Brief Analysis of 400W High Power Voltage Stabilizing Inverter Circuit

The 400W high-power voltage-stabilizing inverter circuit is composed of TL494. The excitation conversion part uses TL494, and VT1, VT2, VD3, and VD4 form a current-injection drive circuit to drive two 60V/30A MOS FET switch tubes in each channel. If the output power needs to be increased, 3 to 4 switch tubes can be used in parallel for each channel, and the circuit remains unchanged. The application method of TL494 in this inverter is as follows:

Pins 1 and 2 form a voltage-stabilizing sampling and error amplification system. The positive input pin 1 inputs the 15V DC voltage output by the inverter secondary sampling winding rectification. After R1 and R2 divide the voltage, the pin 1 has a sampling voltage of nearly 4.7 to 5.6V when the inverter is working normally. The negative input pin 2 inputs a 5V reference voltage (output from pin 14). When the output voltage decreases, the voltage of pin 1 decreases, the error amplifier outputs a low level, and the output voltage is increased through the PWM circuit. Normally, the voltage value of pin 1 is 5.4V, the voltage value of pin 2 is 5V, and the voltage value of pin 3 is 0.06V. At this time, the output AC voltage is 235V (square wave voltage). Pin 4 is connected to R6, R4, and C2 to set the dead time. The normal voltage value is 0.01V. Pins 5 and 6 are connected to CT and RT to set the oscillator triangle wave frequency to 100Hz. Normally, the voltage value of pin 5 is 1.75V, and the voltage value of pin 6 is 3.73V. Pin 7 is the common ground. Pins 8 and 11 are the collectors of the internal drive output transistors, and pin 12 is the front-stage power supply terminal of TL494. These three terminals control the start/stop of TL494 through switch S, and serve as the control switch of the inverter. When S1 is turned off, TL494 has no output pulse, so the switch tubes VT4~VT6 have no current. When S1 is turned on, the voltage value of these three pins is the positive voltage of the battery. Pins 9 and 10 are the emitters of the internal drive-stage transistors, which output two positive pulses with different timings. The voltage value is 1.8V under normal conditions. Pins 13, 14, and 15, of which pin 14 outputs a 5V reference voltage, so that pin 13 has a 5V high level, controls the gate circuit, and the trigger outputs two drive pulses for the push-pull switch circuit. Pin 15 is connected to an external 5V voltage to form the inverting input reference voltage of the error amplifier, so that the in-phase input pin 16 forms a high-level protection input terminal. In this connection, when the input of pin 16 is higher than 5V, the output voltage can be reduced by voltage stabilization, or the drive pulse can be turned off to achieve protection. There is almost no possibility of output overvoltage in the self-excited inverter, so pin 16 is not used in this circuit and is grounded by resistor R8.

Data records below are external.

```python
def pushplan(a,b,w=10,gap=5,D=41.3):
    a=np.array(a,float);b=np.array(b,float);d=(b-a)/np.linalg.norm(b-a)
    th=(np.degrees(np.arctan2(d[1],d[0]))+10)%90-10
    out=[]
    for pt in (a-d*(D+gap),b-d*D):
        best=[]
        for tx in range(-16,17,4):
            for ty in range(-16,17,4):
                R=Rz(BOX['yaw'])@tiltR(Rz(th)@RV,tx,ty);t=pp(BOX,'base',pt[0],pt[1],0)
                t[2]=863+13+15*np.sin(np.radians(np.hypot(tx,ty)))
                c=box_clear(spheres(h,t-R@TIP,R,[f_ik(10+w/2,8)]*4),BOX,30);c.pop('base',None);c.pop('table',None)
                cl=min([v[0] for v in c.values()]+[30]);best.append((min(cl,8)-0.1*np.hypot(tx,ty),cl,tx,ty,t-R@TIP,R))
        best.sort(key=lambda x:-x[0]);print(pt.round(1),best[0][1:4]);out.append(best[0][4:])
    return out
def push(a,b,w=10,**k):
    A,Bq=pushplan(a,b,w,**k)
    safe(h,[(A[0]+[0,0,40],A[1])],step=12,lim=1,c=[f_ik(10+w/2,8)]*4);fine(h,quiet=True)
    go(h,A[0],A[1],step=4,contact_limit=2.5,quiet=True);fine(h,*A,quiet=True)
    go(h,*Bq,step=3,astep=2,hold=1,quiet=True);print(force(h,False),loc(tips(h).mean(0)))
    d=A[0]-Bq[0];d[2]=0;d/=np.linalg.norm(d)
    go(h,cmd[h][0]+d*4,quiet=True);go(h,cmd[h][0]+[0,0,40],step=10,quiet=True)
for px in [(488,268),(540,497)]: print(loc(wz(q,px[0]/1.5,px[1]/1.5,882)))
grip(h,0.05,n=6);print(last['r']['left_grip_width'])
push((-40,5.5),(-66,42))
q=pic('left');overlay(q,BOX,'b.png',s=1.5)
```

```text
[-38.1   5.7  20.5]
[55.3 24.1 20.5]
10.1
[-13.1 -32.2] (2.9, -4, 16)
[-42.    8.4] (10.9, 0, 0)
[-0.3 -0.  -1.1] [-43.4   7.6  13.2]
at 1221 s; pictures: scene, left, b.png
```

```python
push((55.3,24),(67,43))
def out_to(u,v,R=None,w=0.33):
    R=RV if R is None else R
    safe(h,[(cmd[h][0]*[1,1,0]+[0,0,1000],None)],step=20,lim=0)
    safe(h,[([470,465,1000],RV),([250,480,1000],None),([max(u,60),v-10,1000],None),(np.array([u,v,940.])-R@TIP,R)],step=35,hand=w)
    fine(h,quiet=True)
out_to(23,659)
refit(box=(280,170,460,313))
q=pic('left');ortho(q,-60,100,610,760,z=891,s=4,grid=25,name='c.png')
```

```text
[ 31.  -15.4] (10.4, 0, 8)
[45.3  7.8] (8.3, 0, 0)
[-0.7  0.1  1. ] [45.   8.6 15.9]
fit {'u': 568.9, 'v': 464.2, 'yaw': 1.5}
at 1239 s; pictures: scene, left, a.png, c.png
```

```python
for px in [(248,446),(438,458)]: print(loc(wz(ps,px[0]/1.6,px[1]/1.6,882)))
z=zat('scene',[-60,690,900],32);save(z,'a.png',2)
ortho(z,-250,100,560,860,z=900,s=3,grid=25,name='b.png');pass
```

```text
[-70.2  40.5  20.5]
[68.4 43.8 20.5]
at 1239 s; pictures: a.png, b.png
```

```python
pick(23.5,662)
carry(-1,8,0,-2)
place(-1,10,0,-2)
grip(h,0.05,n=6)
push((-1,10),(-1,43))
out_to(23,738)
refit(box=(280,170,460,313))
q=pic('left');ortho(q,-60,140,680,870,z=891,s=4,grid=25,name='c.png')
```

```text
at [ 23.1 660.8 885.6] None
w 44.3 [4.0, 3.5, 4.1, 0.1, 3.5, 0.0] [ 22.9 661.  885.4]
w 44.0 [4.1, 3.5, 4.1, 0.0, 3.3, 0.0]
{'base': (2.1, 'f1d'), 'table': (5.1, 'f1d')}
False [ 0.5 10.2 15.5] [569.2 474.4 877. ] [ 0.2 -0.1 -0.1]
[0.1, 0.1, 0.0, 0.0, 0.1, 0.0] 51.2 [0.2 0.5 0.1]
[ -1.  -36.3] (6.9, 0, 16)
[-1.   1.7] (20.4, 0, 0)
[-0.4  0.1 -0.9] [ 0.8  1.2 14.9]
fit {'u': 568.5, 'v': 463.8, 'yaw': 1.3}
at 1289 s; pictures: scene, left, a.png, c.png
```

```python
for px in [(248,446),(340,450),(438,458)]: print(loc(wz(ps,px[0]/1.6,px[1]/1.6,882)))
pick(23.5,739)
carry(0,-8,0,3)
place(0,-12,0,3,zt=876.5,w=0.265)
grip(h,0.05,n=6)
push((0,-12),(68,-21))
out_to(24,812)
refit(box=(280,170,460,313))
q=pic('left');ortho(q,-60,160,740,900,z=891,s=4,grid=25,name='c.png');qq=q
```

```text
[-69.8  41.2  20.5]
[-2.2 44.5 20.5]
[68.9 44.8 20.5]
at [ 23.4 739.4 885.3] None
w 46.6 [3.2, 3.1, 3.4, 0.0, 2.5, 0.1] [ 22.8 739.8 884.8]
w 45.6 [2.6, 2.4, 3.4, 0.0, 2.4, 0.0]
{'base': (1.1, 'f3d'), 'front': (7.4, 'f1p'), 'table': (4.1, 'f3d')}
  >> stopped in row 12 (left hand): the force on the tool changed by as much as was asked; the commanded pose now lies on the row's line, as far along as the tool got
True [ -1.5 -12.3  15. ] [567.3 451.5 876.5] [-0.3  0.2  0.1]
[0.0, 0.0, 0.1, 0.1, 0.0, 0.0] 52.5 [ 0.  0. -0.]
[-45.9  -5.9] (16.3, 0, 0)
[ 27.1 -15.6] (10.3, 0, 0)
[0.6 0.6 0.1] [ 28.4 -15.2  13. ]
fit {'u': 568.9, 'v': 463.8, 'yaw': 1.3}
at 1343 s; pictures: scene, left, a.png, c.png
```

The inverter uses a 400VA power frequency transformer, and the core uses 45×60mm2 silicon steel sheet. The primary winding uses 1.2mm diameter enameled wire, two wires are wound in parallel for 2×20 turns. The secondary sampling winding uses 0.41mm enameled wire for 36 turns, with a center tap. The secondary winding is calculated at 230V, and 0.8mm enameled wire is used for 400 turns. Switching tubes VT4~VT6 can be replaced by any type of 60V/30A N-channel MOS FET tube. VD7 can use 1N400X series ordinary diodes. The circuit can work normally almost without debugging. When the positive terminal voltage of C9 is 12V, R1 can be selected between 3.6~4.7kΩ, or adjusted with a 10kΩ potentiometer to make the output voltage the rated value. If the output power of this inverter is increased to nearly 600W, in order to avoid excessive primary current and increase resistive loss, it is advisable to change the battery to 24V, and the switch tube can use a high-current MOS FET tube with a VDS of 100V. It should be noted that it is better to use multiple tubes in parallel rather than a single switch tube with an IDS greater than 50A. The reasons are: first, the price is higher, and second, it is too difficult to drive. It is recommended to use 100V/32A 2SK564, or three 2SK906s in parallel. At the same time, the cross-section of the transformer core must reach 50cm2, and the number of turns and wire diameter must be calculated according to the calculation method of ordinary power transformers, or the transformer in the waste UPS-600 can be used as a substitute. If it is used to power refrigerators and electric fans, please do not forget to add LC low-pass filters.